The cotton of his loose, creamy shirt brushes against his sun-tanned skin in time with the breeze. Contentment ripples through him. The sun streaks his hair gold. His legs dangle over the edge of the structure built in and amongst the trees, pushing through empty air. The northern sides of the wooden logs are sanded down, smooth on his palms, but if he reaches underneath he can run his fingers over the rough. Memories surge.
They’d built this kingdom in the springtime, and treasured it summer, autumn, winter, always. He did all the heavy lifting, his shirt sticking to his back with sweat, while she watched from the ground, shouting up encouragements, sipping on fizzy lemonade. Even now, he can close his eyes and remember the way her eyes sparkled when she said hard yakka was not her forte, not one bit, not at all. Muscles developed where before there was nought but skin and bones, thanks to her.
She made him strong. She made him weak.
“Best friends,” they whispered together in the dead of night, under the full moon. A picnic blanket scratching their bare legs. Her eyes bright fiery sparks. His racing pulse making it hard to hear her low, smooth voice. Their promise to each other. “Forever.”
They grew up together, their lives as entwined as the rose vines on the façade of an crumbling cottage. Like the fig trees of Angkor Wat, they clung to each other through the maelstrom that was life. He stood by her in the cemetery as she watched her flesh and blood be lowered into the ground. She held his hand when he couldn’t take the taunts, the words, and he was too numb for tears.
In his mind’s eye, the better part of his memories rises to the surface. Racing each other to the very peak of the canopy, pulling themselves up towards the sky with nothing but the strength in their arms. Lying face up on the platform, pointing out constellations and dreaming up some of their own. Staining their fingers with the juice of mulberries. Laughing. Smiling. Loving.

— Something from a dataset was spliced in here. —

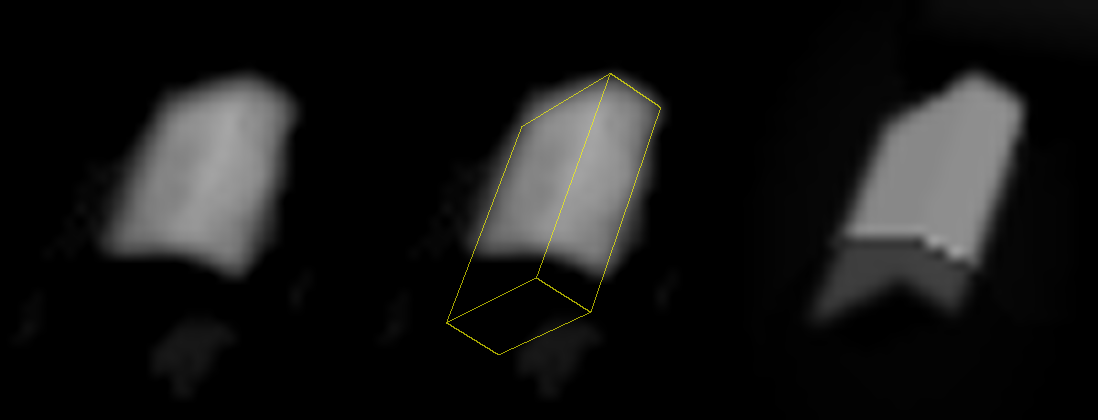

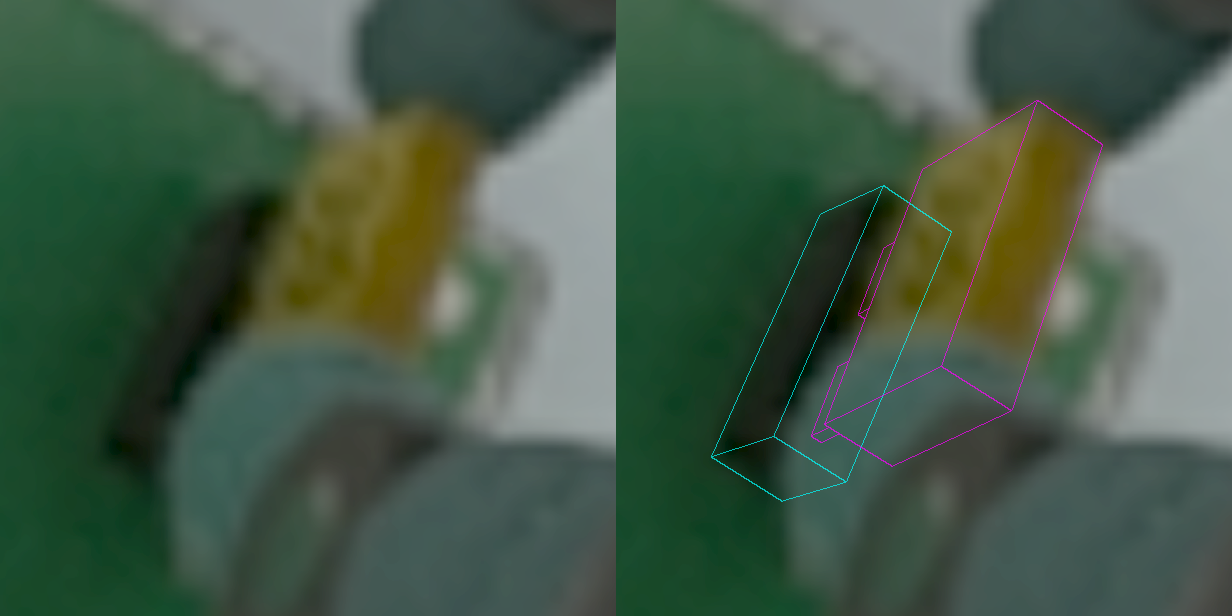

His last memory makes its way forward. Crickets chirping. Fire blazing. Smoke stinging his eyes. She speaks in ellipses and hiccups and slurs; he listens with a closed mind. The words do not compute.
“I’m sorry, I’m sorry, I’m so sorry.” Tears shining in her eyes, on her cheeks. “I wish—”
Wishing is for fools, he hears his heart say. The fire crackles, sparks, and starts to die.
In the now, the future stretches out before his eyes, as bleak as the white-grey of coming rainclouds and endless History exams.
If he looks up, past the leaves, past the clouds, he thinks he’ll see her flying, flying high on her way to a new town, school, life. He is left hidden in the trees in an unknown wood, staring at an empty sky and wishing wishing wishing that the past week had never happened.
He’ll miss her more than he can ever say, and more than he can ever allow himself.
A cloud blocks out the sun. The previously warm breeze turns icy.